Remember that there are now two perspectives to every problem: the developer way, and the engineer way. It is crucial to respect that a developer will make the correct decisions within their domain. Should the app be Java or Javascript? If you need to ask, then leave it to the developer. Another challenge to deal with is two sets of projects. The engineers will be working on some cool new bracket, while your developer workers on a optimized shelf tool. These two projects will have different timelines and hurdles. Finally, they'll also require different forms of feedback. Your developer doesn't have a customer, for them to continually improve, you need to give them constructive feedback. Their success won't always be apparent to them.


Caden’s Musings - Onshape





I’ve been working a lot with Onshape and FeatureScript to do design automation. In a recent project, I had to make a model of a part that would be used in an automation. But modeling the part I ran into some issues. I had problems such as needing a plane offset from the tangent of a line relative to how another line was offset from an axis. An experienced designer might have had a clever way to solve these problems, but I am not an experienced designer. Luckily, I had FeatureScript at my disposal. In less than 5 minutes I had a feature whipped up that could do exactly what I needed. In this case, I was making up for my own shortcomings in CAD design experience, but it got me thinking about how valuable a developer could be on an engineering team.

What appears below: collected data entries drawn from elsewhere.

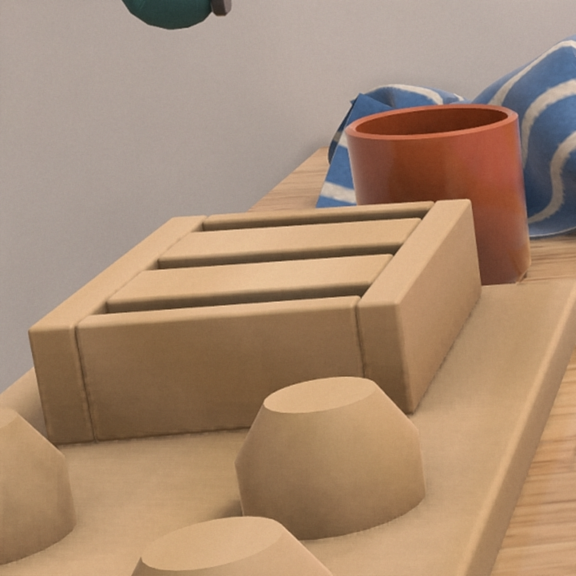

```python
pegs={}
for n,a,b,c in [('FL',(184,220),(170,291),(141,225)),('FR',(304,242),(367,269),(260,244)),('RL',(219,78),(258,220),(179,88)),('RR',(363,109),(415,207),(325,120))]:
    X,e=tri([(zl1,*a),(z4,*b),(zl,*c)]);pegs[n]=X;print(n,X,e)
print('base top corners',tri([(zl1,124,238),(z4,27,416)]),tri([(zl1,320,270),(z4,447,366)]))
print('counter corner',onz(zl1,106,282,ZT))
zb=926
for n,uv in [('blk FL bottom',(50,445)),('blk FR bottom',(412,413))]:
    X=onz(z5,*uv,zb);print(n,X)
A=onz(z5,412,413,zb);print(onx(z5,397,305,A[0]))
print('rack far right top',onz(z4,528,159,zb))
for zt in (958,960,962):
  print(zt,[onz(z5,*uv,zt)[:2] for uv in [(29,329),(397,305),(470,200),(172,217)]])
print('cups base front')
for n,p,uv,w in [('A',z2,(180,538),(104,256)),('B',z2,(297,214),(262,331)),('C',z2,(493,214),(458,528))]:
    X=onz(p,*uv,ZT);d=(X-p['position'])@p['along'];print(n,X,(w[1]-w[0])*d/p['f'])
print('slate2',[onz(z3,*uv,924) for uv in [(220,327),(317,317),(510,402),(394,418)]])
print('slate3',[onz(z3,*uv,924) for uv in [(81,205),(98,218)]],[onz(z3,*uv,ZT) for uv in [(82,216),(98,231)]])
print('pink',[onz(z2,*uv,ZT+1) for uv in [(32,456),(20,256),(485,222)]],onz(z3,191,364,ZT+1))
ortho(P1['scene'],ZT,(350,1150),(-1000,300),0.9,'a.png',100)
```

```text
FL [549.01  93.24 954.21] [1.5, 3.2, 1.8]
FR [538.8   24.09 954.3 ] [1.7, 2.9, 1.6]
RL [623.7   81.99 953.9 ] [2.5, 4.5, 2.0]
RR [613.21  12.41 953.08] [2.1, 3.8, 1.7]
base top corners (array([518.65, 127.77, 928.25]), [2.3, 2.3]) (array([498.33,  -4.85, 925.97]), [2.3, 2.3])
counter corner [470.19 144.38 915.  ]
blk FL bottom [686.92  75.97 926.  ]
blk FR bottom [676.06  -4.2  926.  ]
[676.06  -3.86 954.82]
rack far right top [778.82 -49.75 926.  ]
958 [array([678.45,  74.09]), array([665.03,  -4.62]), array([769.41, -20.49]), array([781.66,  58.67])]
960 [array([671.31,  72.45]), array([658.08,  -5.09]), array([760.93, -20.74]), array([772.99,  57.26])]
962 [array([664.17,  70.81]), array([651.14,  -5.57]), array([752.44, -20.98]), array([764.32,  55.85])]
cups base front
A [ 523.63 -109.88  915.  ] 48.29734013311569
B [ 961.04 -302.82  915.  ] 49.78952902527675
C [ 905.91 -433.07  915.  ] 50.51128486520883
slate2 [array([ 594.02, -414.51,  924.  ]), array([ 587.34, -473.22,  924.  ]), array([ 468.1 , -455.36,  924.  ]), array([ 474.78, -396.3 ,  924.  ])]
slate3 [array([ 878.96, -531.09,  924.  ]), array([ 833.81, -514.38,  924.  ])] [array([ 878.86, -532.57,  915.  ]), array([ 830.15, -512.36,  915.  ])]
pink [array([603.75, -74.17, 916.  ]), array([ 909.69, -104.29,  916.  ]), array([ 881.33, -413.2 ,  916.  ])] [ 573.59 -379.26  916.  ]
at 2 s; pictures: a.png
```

For large automations, which make up the majority of my work, the ROI is obvious. Saving thousands and thousands of engineering hours is a no brainer, and traditionally that was the minimum to make something worth automating. Doing design automation for most CAD programs, the development time for a feature is huge. But FeatureScript is different, the effort to create a valuable feature is astronomically less, so smaller features can be worth creating. This is my motivation behind the thought that engineering teams should shift to include a developer. FeatureScript is a big change in the industry, and will be a catalyst for changing how engineering teams are created.